The majority of performance wear is made of polyester, polyester spandex, and most rashguards (surfing ones at least) are made of nylon, nylon spandex.
It is the weave of the fabric (the size and number of holes) that determines breathability or resistance to air movement. Any woven or knit fabric will breathe - even if the weave is made of rubber strands.
is rubber that is inserted into fabric to give it stretch. Rubber is weak, however, and people can be allergic to it--Latex Allergy-- so when putting a garment with spandex in the dryer, it tends to dry out and the strands break meaning the garment loses compression power.
Polyester vs Nylon
Polyester fabrics perform better than nylon for moisture management because polyester is more hydrophobic. Nylon threads will absorb more water than Polyester, water requires more heat energy to warm than does air, so nylon will feel colder when wet, and stay wet longer, and when saturated impede breathability.

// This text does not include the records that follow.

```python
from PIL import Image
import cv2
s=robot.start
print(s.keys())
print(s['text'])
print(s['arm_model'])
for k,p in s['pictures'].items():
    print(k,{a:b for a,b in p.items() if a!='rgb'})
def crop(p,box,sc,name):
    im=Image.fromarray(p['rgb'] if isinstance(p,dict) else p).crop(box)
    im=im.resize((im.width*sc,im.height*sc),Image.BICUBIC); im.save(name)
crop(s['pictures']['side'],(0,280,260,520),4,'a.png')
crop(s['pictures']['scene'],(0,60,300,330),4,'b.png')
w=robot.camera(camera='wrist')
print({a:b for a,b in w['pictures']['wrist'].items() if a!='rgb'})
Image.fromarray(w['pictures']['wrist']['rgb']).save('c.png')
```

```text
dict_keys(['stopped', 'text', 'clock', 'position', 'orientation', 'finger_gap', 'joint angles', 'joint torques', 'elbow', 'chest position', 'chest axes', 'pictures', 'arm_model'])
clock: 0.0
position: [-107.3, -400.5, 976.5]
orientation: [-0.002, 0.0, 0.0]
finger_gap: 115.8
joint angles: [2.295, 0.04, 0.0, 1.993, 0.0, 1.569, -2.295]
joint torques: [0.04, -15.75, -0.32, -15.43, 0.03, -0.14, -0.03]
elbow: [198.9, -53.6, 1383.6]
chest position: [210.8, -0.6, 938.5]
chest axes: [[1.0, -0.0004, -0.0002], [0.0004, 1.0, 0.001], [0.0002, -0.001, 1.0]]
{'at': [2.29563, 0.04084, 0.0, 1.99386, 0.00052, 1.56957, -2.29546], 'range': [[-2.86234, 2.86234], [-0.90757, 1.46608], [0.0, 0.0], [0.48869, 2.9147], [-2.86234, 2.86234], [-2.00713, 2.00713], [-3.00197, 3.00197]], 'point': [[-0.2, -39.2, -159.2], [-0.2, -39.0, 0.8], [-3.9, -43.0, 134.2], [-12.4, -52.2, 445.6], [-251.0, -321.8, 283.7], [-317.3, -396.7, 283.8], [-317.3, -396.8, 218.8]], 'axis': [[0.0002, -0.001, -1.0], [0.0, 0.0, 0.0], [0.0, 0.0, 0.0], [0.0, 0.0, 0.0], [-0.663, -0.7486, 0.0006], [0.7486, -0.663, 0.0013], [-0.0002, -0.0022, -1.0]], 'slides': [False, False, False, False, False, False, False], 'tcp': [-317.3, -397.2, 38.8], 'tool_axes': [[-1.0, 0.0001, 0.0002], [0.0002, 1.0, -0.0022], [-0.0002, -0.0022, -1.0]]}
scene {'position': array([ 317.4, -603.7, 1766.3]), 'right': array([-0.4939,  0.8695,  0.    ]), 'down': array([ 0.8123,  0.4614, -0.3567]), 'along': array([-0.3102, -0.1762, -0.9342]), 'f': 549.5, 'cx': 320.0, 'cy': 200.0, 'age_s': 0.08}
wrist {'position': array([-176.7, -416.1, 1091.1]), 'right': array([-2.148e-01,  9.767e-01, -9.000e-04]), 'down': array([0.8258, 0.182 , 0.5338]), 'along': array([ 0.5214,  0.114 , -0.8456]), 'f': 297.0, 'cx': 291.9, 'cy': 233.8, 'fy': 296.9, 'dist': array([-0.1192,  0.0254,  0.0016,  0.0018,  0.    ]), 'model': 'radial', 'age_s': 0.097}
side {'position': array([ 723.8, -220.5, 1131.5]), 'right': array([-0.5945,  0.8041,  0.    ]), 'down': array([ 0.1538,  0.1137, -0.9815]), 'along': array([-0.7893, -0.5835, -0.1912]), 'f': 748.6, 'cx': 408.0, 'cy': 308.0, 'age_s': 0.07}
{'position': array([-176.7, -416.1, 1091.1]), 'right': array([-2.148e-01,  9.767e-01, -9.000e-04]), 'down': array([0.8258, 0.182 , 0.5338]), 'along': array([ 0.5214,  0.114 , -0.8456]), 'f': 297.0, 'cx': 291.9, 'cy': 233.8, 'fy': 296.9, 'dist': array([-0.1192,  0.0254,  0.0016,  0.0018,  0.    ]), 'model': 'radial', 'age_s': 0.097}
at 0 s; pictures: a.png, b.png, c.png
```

The down-side for polyester is odor retention, and durability (Nylon lasts longer).
Polyester is hydrophobic, meaning it does not absorb water. This means that when it is dyed, only the color of the dye dissolves into the fabric (not any water-base), making the dye permanent. Nylon® possesses hydrophilic qualities (that is, it absorbs water). Its inability to repel water causes the fabric to swell and ultimately weakens the molecular structure. The dyestuffs used on nylon® tend to oxidize, a reaction which is catalyzed by light. The microscopic effects range from color fading to complete degradation of the polymer matrix. This is why the colors fade in nylon-lycra® swimsuits over time, but do not fade in polyester-lycra® swimsuits (Man-Made Fiber Yearbook, August 2000).
Polyester holds printing much better because it can take higher heat during the printing which causes a better adhesion. Nylon will melt if it is printed at too high of heat. Check out your rashguards and you will see that most are nylon and they dont hold prints very long.